5 December, 2003
We arrived safe and sound last night around 8 PM our time. Under a brilliant Antarctic sun we set out to find a place to put up our camp. The practice we got at snow school and on our shake down trip went to good stead as the camp went up quickly and efficiently. By 11pm we were relaxing and talking with the other Beardmore residents who were waiting for our arrival, not so much for us but for what we brought, helicopters! We scheduled our work around heli's because our sought after prize is around 14,000 feet high and the only way we were getting there is by those magnificent rotary winged craft. Our departure from McMurdo was tied to the earliest date that the helicopters could leave for the field.
I have been few places where photographs could not do justice; this is one of those places.
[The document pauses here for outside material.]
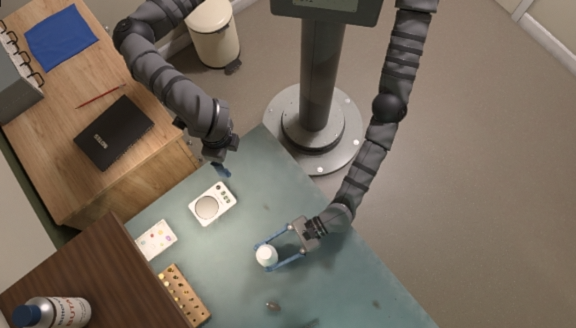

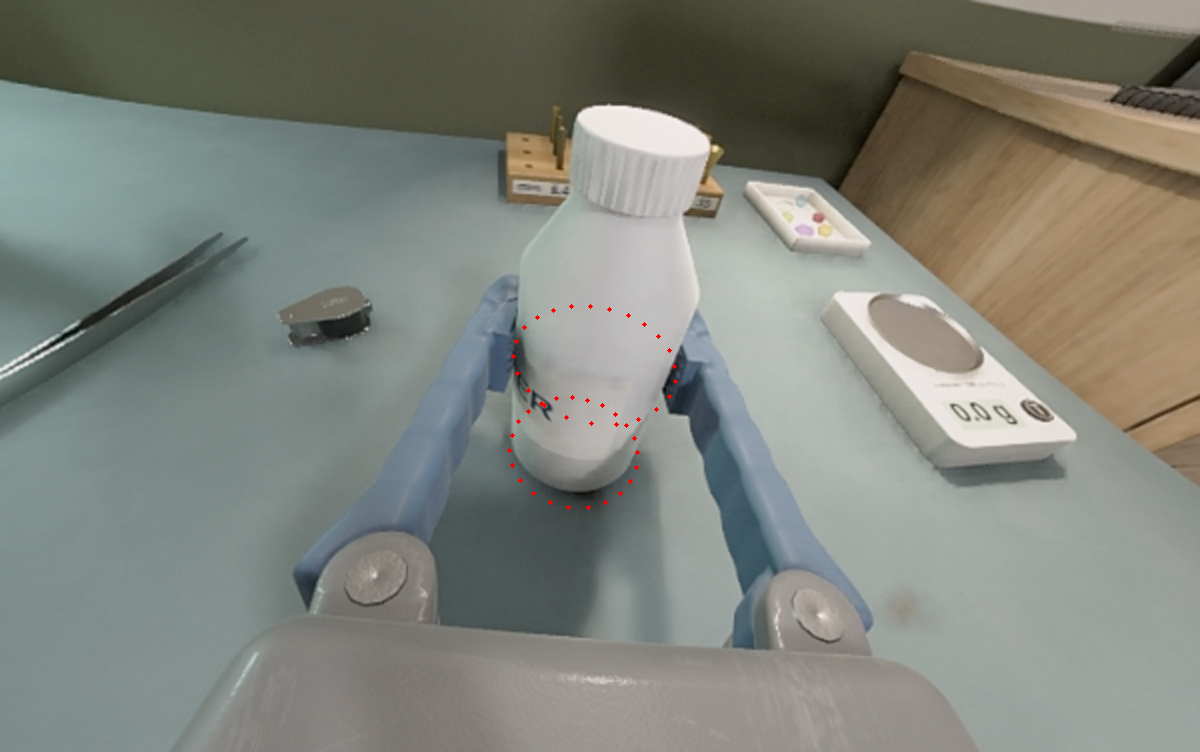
I will do my best to capture the immense beauty of the trans-Antarctic mountains but to try to capture the stark contrast between the dazzling white glaciers and the dark horizon piercing mountains that jut up touching the deep blue cloudless sky will be a tall order. I did bring my film camera to back up the digital equipment, which lacks the latitude to capture the transitions in luminosity. I realize too, the images that I can email are pitifully small in file size, so that will diminish your ability to share in the experience that we here are privileged to parcticipate in. Hopefully when I return home I can upload file images with greater detail.
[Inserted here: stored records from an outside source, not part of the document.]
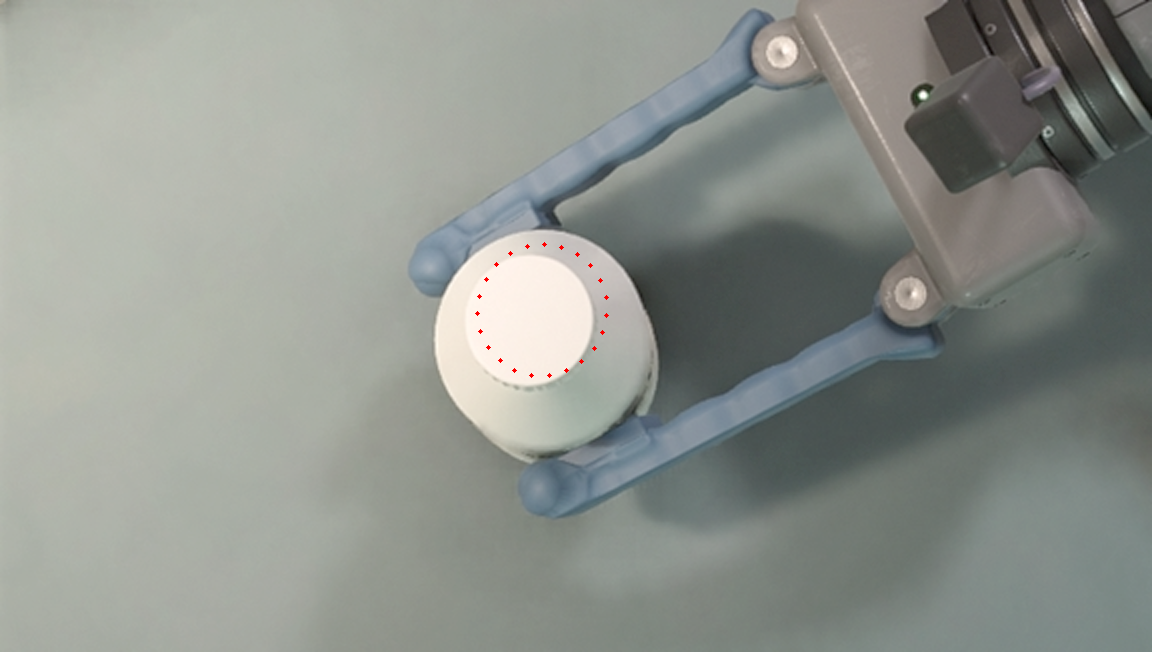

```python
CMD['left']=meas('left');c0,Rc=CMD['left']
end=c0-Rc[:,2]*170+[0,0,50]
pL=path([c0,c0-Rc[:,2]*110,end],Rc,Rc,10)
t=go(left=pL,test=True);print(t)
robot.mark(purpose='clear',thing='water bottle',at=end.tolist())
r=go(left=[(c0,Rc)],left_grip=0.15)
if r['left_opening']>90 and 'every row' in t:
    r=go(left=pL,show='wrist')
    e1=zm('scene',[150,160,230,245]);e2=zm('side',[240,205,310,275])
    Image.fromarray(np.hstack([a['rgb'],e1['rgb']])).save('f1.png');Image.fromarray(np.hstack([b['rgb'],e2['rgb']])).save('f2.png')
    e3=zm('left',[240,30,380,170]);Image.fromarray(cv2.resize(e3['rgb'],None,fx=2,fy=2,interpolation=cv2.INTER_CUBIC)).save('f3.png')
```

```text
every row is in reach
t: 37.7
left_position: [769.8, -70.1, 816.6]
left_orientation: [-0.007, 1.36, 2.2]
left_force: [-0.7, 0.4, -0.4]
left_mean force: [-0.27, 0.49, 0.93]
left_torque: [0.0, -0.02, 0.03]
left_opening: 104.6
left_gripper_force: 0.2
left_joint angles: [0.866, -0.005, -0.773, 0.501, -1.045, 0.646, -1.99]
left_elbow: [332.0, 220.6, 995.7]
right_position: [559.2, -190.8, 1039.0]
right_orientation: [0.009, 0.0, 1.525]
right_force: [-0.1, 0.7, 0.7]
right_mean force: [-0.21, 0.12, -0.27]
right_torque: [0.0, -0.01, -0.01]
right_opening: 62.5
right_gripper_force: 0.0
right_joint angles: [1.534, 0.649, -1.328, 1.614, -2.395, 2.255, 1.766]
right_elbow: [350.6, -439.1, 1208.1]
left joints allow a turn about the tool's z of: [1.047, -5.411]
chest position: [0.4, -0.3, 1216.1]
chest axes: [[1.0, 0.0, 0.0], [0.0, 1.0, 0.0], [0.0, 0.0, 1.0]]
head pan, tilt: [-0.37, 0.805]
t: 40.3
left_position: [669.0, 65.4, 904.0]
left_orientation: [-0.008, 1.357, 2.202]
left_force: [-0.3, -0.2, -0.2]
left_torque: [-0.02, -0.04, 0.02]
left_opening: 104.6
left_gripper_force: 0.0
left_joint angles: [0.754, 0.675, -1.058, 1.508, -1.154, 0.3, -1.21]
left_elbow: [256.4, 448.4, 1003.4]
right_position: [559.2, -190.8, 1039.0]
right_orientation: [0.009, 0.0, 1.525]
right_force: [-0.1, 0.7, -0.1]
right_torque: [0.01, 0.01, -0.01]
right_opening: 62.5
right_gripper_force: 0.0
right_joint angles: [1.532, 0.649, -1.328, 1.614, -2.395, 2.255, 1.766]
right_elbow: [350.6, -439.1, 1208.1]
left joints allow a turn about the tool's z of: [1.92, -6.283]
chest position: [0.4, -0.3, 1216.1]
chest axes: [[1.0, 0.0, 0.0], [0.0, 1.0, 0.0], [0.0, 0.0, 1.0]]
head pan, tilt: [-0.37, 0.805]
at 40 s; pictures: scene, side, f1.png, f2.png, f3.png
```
Presently, I am writing from the mess tent, run by Tanya, the camp cook who has been doing this for six seasons. She arrived in Antarctica seven years ago as a construction worker in McMurdo; she was following her husband here who was working out at a remote camp. But he was in the field and she was in McMurdo, understandably, she did not want to be separated from her husband so she applied for and got the position of remote camp cook. She, like many of the support staff here is thrilled to be here not only for the raw beauty of the place, but the education she receives on the side. "I love the PI's here." said Tanya, "they love to talk about their science, and they take the time to explain even the most basic concepts."
So on to our work. We will be off this afternoon making our first trip to Mt. Kirkpatrick. This is just a set up mission to map out the work ahead and get the lay of the land. I hear the chopper's blades slicing through the air so I must upload this journal entry and get packed for the next part of this expedition.